И взойдешь однажды на гору и увидишь огонь.
Встанет прямо перед тобою высокое пламя, нога потеряет опору, вскрикнет ладонь и другая ответит ей — птицей с запрокинутыми крылами полетишь не дыша…
Так родится твоя душа.
Всеведение, знаю, ты во всех — ты переулок мой и дом соседний, и первая слеза, и первый смех, и первая любовь, и взгляд последний…
Расколото сызмальства на куски, по одному на единицу крика, ты плачешь и спешишь, как земляника, засеивать пожарище тоски, разбрызгано, как праздничный огонь, по искорке на каждую ладонь — Всеведение — да — твои осколки
я нахожу впотьмах на книжной полке,
в морской волне,
в заброшенном саду,
в зрачках звериных, в розах озаренных,
в узорах сна,
в предутреннем бреду,
в оставленных кострищах, в женских стонах,
в видениях на мраморной стене, ты догораешь — там, в последнем сне — ты улетаешь…
VIII. РИМСКИЕ ПЛИТЫ
Там, в роще буколической осоки желтел какой-то холмик невысокий, и цинии кудрявые цвели, и кто-то бормотал из-под земли…
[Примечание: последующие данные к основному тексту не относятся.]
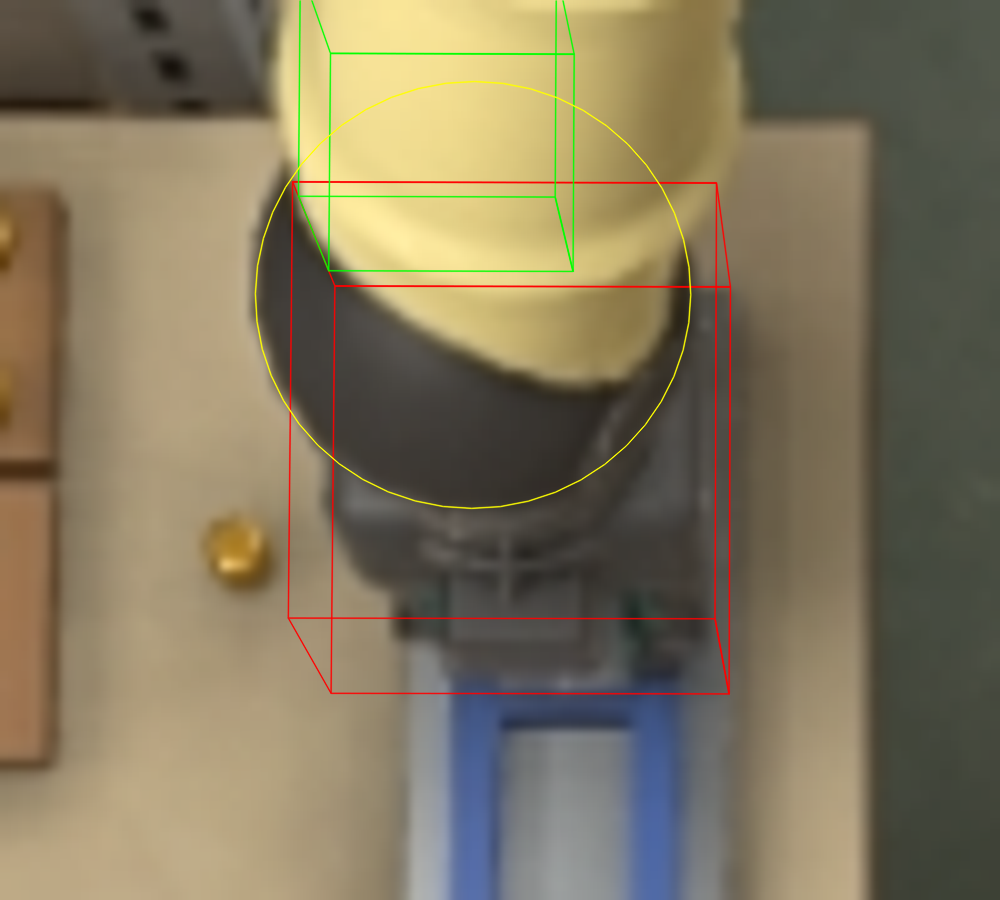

Вот, вот… Замшелая плита, влитая в оскаленную почву… Вот ограда, седой фонтан, ступени, часть фасада, молчащий торс, кричащая рука, плющом обвитый жертвенник Фортуны, знакомый с детства профиль старика… Проснулась память. Первая строка открыла веки.
Имя мое, прохожий, не скажет тебе ничего.
Был я Теренций флейтист. Но что толку буквы пустые пустым подставлять глазам?
Жил иль не жил, для тебя разницы в том не вижу.
Ты ж для меня, признаюсь, и вовсе ничто, будь ты и богом богов, не убедишь меня, что прочитал эту надпись.
Чем докажешь, что жив?
Криком своим, сотрясением воздуха?
Кто не дышит, в чужое дыханье не верит.
Если ты жив, объясни, чего ради жизнь продолжается, сдунув меня как пылинку и не заметив Приказ о вскрытии вен исполняя, не позабыв завещать имущество Приказавшему, вспомнил, уже отходя, о клетке со львом, оставленной без присмотра.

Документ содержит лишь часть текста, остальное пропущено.